Hector Tobar

It’s been a banner year for Héctor Tobar, UCI professor of Chicano/Latino studies and English. His most recent book, Our Migrant Souls: A Meditation on Race and the Meanings and Myths of “Latino,” has been named to nearly every “best books of the year” list out there. TIME Magazine’s 100 Must-Read Books of 2023 calls the work a “valiant effort” for capturing the “myriad of experiences, identities, and histories” of what it means to be “Latino.” The New York Times, which names the title among both its 10 Best California Books and 100 Notable Books of 2023, recognizes the writer and professor for delivering “a kaleidoscopic account of Latino American experience, dispelling stereotypes and underscoring diversity in prose that is by turns lyrical, outraged, scholarly and affectingly personal.” Amazon’s Best Books of 2023 lists the work among its top 100 picks, and Audible – which named the book among its 13 Best Nonfiction Listens of the Year – says Our Migrant Souls should be “required listening to broaden our understanding of what remains a slippery concept for most Americans.”

Last month, the Pulitzer Prize-winning author was awarded the Kirkus Prize for the same non-fiction work, and in April, he received a Guggenheim Fellowship to support “The Los Angeles Novellas,” a series of short fiction works about the history of the Los Angeles metropolis and its future.

“Héctor Tobar’s words carry us across genres and geographies, always illuminating the paradoxes of our intertwined pasts and reaching toward new visions for the future,” says Bill Maurer, UCI social sciences dean. “We are privileged to count him among our faculty and I at least eagerly await each new work.”

Tobar began his career in the late 1980s as an editor of El Tecolote, a San Francisco newspaper.
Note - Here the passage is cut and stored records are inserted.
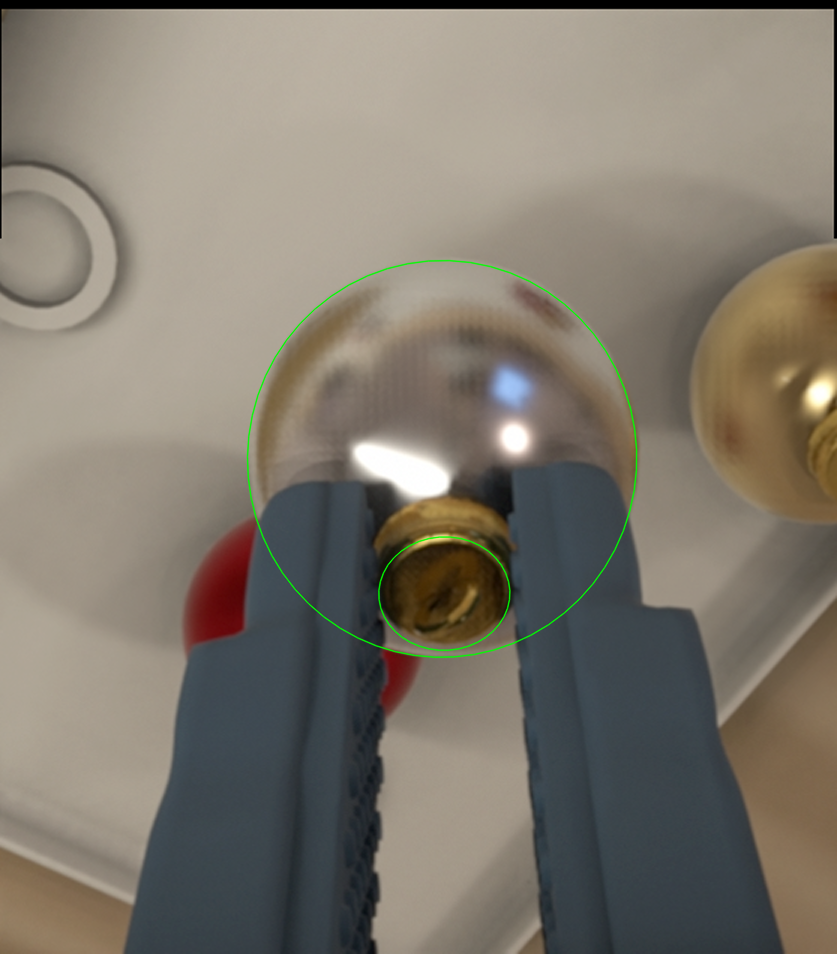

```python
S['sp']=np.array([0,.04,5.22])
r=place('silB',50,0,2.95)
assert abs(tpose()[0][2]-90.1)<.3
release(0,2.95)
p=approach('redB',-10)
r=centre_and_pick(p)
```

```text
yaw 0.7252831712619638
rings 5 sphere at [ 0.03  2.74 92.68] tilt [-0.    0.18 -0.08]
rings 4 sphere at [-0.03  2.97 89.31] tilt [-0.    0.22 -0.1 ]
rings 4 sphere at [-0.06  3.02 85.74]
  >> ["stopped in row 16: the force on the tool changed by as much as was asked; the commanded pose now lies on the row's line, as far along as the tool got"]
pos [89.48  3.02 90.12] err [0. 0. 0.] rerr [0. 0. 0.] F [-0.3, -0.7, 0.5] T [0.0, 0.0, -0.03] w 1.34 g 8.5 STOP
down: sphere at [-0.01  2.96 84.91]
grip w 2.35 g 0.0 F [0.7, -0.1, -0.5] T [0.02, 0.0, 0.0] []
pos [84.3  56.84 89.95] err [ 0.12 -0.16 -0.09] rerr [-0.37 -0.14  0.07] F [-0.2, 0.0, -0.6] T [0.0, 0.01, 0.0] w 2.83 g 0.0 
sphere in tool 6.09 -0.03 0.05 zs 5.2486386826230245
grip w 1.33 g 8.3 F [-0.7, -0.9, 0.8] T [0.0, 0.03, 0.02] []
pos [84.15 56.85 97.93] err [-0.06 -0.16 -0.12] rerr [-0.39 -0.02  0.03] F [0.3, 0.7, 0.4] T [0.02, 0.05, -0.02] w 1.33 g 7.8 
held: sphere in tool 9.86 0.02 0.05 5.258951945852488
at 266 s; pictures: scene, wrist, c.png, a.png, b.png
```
He then moved on to the Los Angeles Times where he spent five years as a metro reporter (1988-93) and took a brief hiatus to work for one year as the features editor at the LA Weekly before returning to the LA Times. He spent 18 years with the Los Angeles paper, holding posts as critic, columnist, foreign correspondent, national correspondent, and city reporter. Among his career highlights: three years as the Mexico City bureau chief, four years as the Buenos Aires bureau chief, and three years as a national correspondent. He also worked in the publication’s Baghdad bureau. He earned numerous awards for his writing, including a Pulitzer Prize for breaking news with the staff in 1993 and an Inter-American Press Association Award for Feature Writing. In 2006, Tobar was named among the 100 Most Influential Hispanics in the United States by Hispanic Business Magazine. He left the LA Times in 2014 and in the years since has worked as a contributor to the op-ed pages of The New York Times, while his short stories and essays have appeared in The New Yorker, and Best American Short Stories 2016 and 2022.

Tobar earned his MFA in creative writing, fiction at UCI in 1995. Alongside his journalism career, he’s taught at Loyola Marymount University, Pomona College, and Queens University in Charlotte, North Carolina. From 2014 to 2017, he was an assistant professor in the School of Journalism and Communications at the University of Oregon before he returned to his Anteater roots in 2017 as a member of the UCI faculty in both the School of Social Sciences and School of Humanities.